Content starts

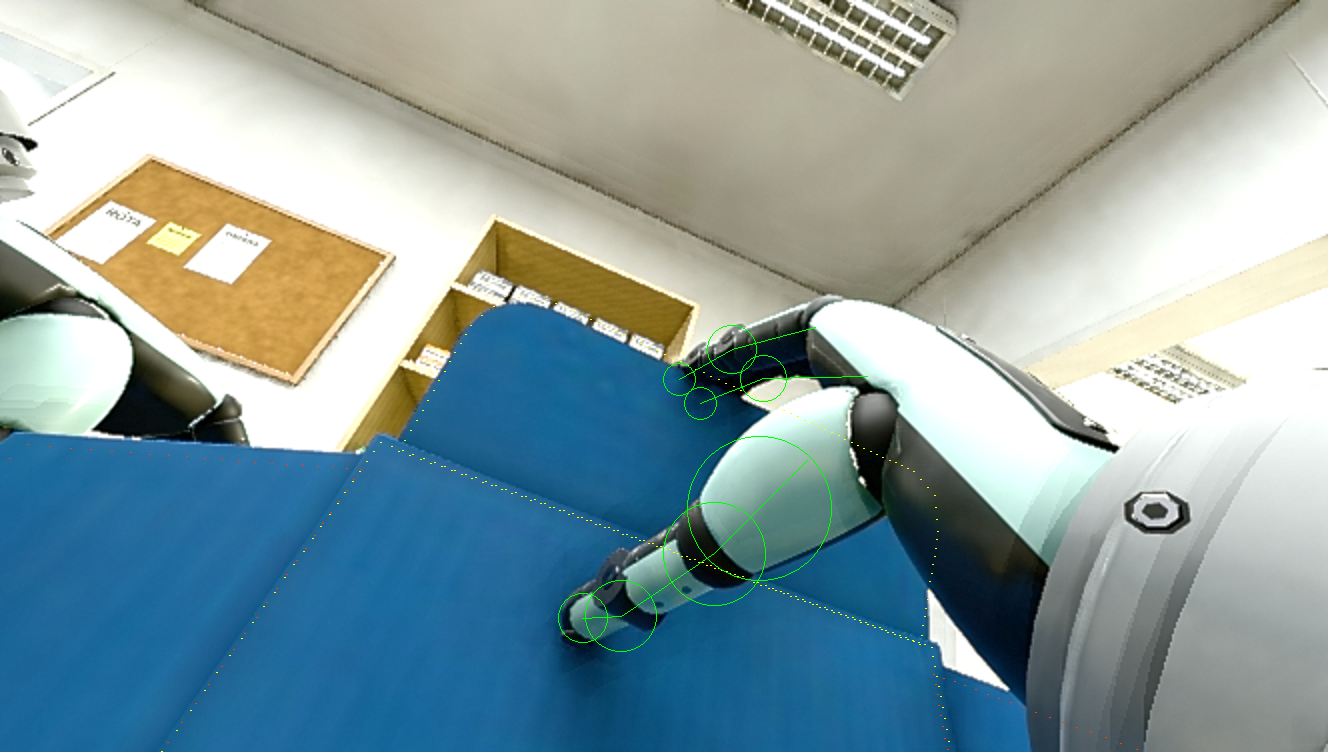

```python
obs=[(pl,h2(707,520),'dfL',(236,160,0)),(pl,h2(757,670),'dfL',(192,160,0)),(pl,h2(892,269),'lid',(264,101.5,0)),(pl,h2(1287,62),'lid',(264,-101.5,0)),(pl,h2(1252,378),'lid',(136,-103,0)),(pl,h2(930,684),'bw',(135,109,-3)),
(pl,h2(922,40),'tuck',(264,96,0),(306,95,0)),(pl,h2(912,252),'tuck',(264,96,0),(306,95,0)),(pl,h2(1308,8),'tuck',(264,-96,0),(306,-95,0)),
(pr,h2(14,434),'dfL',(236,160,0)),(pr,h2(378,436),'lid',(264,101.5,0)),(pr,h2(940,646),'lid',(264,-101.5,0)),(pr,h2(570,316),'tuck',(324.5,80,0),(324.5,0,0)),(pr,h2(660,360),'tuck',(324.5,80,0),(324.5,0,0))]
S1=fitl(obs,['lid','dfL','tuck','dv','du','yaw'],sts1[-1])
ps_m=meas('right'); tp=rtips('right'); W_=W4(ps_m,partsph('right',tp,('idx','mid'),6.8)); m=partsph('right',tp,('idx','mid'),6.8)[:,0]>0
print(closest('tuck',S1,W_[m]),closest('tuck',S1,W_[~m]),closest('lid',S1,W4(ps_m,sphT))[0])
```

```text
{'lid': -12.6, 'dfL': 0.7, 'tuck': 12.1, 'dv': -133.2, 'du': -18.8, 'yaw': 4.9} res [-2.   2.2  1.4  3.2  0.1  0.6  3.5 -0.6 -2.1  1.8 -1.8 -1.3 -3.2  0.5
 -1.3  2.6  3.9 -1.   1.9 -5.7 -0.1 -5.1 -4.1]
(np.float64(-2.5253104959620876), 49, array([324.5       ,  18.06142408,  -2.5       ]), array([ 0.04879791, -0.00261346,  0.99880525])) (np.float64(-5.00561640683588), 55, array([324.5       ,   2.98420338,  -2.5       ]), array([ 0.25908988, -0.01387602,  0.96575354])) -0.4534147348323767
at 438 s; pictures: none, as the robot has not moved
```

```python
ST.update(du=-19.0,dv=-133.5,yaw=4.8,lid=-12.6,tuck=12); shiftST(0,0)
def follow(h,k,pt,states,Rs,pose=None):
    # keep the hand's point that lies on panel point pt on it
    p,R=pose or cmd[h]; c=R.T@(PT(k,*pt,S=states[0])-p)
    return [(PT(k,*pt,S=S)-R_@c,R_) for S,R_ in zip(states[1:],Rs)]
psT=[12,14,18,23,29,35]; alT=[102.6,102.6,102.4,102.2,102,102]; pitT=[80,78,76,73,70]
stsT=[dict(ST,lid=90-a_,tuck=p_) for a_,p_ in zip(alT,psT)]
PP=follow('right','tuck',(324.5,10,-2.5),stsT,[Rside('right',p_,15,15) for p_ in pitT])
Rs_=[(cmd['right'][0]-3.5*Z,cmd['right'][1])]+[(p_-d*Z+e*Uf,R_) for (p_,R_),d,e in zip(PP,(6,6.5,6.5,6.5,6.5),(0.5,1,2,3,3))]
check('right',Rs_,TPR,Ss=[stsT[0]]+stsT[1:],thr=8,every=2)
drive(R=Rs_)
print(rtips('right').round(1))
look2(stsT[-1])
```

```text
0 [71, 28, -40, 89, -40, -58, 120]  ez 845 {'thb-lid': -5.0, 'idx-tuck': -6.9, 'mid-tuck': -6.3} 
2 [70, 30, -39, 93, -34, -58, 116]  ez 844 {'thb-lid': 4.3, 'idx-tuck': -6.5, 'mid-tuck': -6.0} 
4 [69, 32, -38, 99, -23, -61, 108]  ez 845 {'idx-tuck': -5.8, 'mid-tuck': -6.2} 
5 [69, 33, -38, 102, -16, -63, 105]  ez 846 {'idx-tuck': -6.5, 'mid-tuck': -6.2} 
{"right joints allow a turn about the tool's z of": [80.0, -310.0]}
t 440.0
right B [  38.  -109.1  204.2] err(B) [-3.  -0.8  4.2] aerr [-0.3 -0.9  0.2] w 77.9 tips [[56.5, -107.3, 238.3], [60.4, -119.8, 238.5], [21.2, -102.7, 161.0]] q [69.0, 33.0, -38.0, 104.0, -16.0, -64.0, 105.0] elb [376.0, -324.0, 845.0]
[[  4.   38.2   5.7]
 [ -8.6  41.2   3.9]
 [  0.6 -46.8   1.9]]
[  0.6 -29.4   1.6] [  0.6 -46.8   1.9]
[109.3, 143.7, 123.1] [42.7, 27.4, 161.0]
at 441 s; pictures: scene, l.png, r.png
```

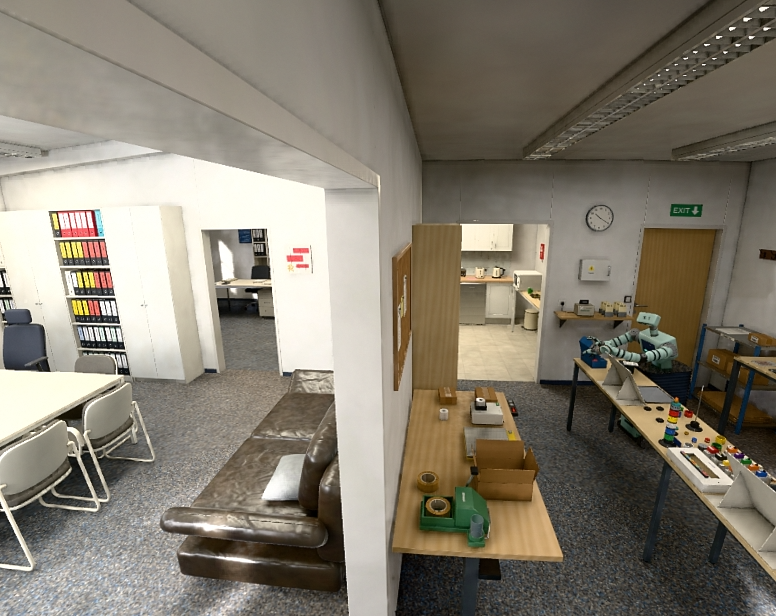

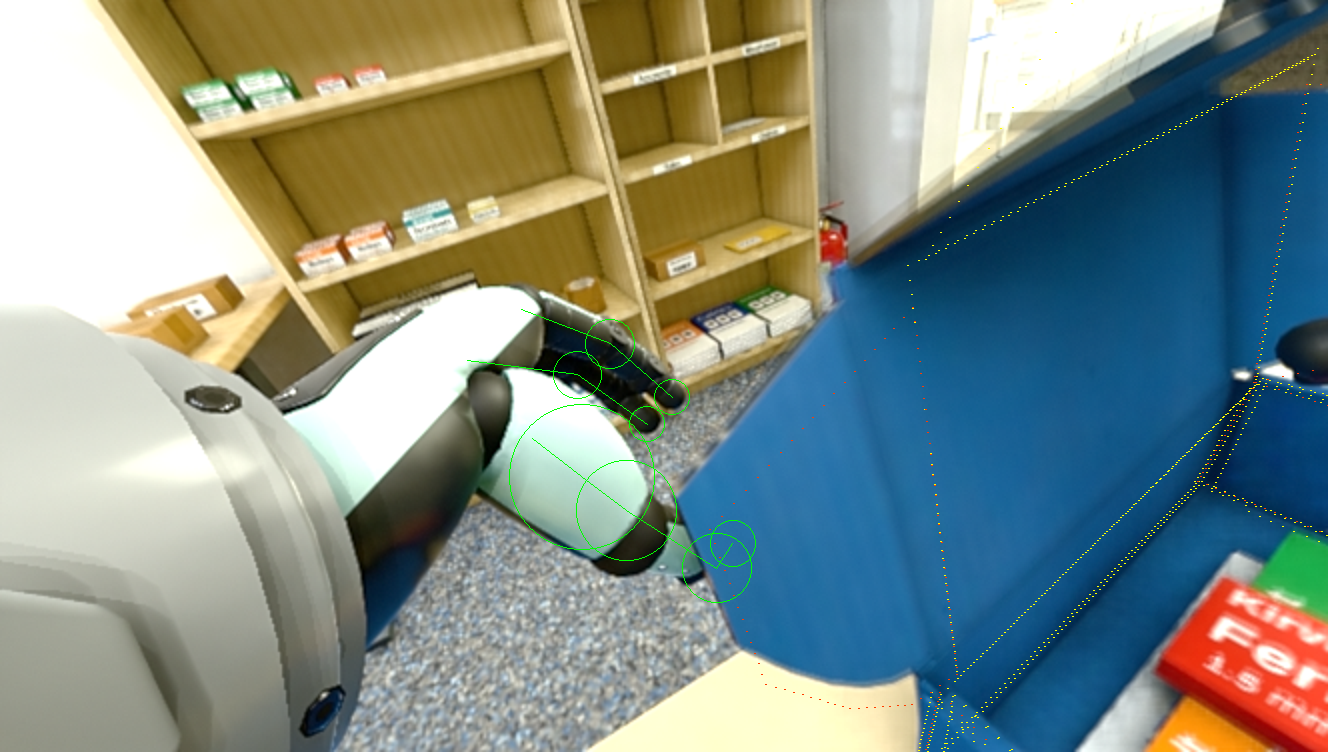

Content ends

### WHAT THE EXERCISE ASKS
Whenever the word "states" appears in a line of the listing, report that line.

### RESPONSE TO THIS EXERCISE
def follow(h,k,pt,states,Rs,pose=None):
    p,R=pose or cmd[h]; c=R.T@(PT(k,*pt,S=states[0])-p)
    return [(PT(k,*pt,S=S)-R_@c,R_) for S,R_ in zip(states[1:],Rs)]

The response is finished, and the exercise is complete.